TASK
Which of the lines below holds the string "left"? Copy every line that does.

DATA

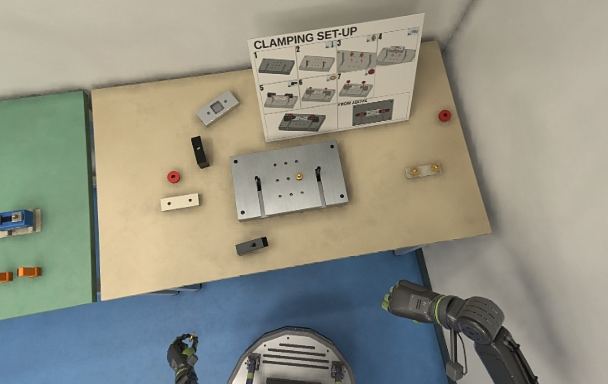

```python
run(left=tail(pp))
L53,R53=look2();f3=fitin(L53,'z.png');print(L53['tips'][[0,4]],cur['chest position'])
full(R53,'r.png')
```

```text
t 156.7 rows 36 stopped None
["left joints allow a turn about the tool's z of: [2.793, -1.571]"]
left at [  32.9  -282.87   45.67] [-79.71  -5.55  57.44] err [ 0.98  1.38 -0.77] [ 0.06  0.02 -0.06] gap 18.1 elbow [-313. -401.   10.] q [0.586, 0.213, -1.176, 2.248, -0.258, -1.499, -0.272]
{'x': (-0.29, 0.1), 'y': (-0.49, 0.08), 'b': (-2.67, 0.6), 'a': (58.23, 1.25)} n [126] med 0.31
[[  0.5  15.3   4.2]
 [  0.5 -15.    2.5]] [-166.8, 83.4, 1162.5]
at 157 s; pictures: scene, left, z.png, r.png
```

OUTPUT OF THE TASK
run(left=tail(pp))
["left joints allow a turn about the tool's z of: [2.793, -1.571]"]
left at [  32.9  -282.87   45.67] [-79.71  -5.55  57.44] err [ 0.98  1.38 -0.77] [ 0.06  0.02 -0.06] gap 18.1 elbow [-313. -401.   10.] q [0.586, 0.213, -1.176, 2.248, -0.258, -1.499, -0.272]
at 157 s; pictures: scene, left, z.png, r.png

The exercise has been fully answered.